Восстание, начавшееся в ночь с 1 на 2 марта, продолжалось до 4 марта. За эти три дня было убито 120 кондукторов, офицеров, адмиралов и генералов флота, свыше 600 арестовано. Среди убитых – Главный командир Кронштадтского порта и Военный губернатор Кронштадта вице-адмирал Вирен, начальник штаба Кронштадтского порта контр-адмирал Александр Григорьевич Бутаков, командующий Балтийским флотом вице-адмирал Адриан Непенин. Руководство флота было всё уничтожено, убито бунтовщиками, а сопротивления не было. Матросы кораблей не встали на защиту своих офицеров. Никто не встал. Офицеров, как овец, вели через весь Кронштадт на заклание в овраг за Морским собором, и никто из нижних чинов не встал на их защиту. А достаточно было экипажа одного эскадренного миноносца, чтобы всё прекратить и бунтовщиков арестовать.

Вот как описывает молодой мичман Владимир Успенский то, что произошло в Кронштадте: «С нас были сорваны погоны (у меня с куском рукава), сорвали также кокарды с фуражек и куда-то повели. По дороге к нам присоединяли новые группы арестованных офицеров. Мне было очень больно идти из-за сильно ушибленного копчика (во время ночного избиения. – А. 3.), я отставал, и сзади идущие наши конвоиры меня подгоняли ударами ружейного приклада. Нас нарочно провели через Якорную площадь, чтобы показать убитого адмирала Вирена и очень многих других офицеров, принесённых на эту площадь»[13]. Так осуществлялось уничтожение кадрового офицерского состава Балтийского флота. В этом тоже не было никакой стихийности. За действиями бунтовщиков чувствовалась железная рука организаторов, которым нужно было обессилить Русскую армию и флот накануне наступления, а лучше – и вовсе сорвать его.

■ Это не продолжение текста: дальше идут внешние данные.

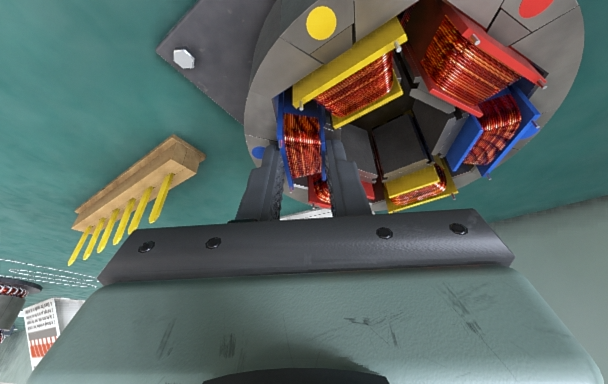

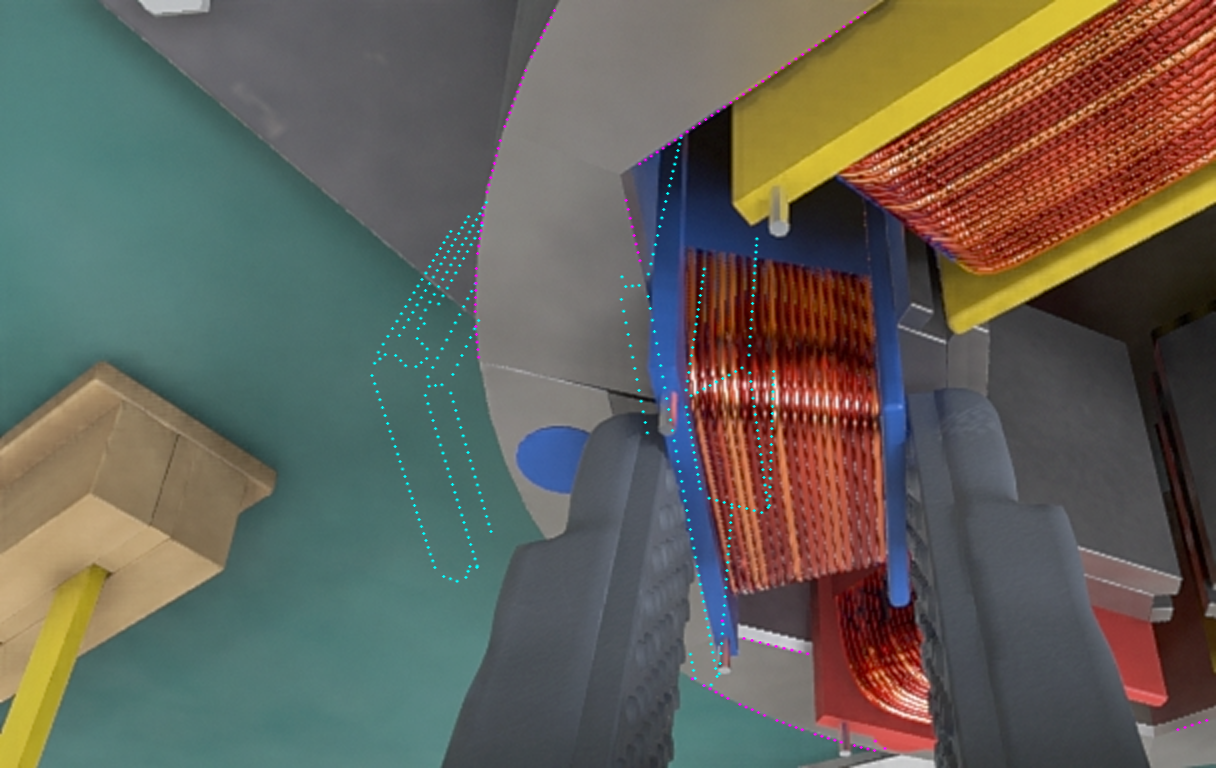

1 марта в Твери, далеко от линии фронта, толпа солдат запасных батальонов и рабочих Морозовской мануфактуры ворвалась в губернаторский дворец, выволокла на площадь губернатора барона Николая Георгиевича фон Бюнтинга, требовала его смерти и в итоге его убила. «Толпа требовала смерти, – вспоминал очевидец этой ужасной расправы митрополит Вениамин (Федченков). – Губернатор спросил: „Я что сделал вам дурного?". „А что ты сделал нам хорошего?" – передразнила его женщина из толпы». Толпа глумилась над губернатором, избивала его, потом кто-то выстрелил ему в голову из пистолета, и труп ещё долго топтали ногами. «Так открылся первый день революции в нашей Твери…» Фон Бюнтинг, православный христианин, прежде чем выйти из дворца на верную смерть, успел по телефону исповедаться епископу Вениамину. Выстреливший в голову губернатору был, скорее всего, немецким агентом, но толпа-то была простых русских рабочих и работниц – вновь лютая ненависть к Императорской власти и убийство, делающее возврат к прежней мирной жизни уже невозможным. Всюду разыгрывается практически один и тот же сценарий, как будто из выученной методички.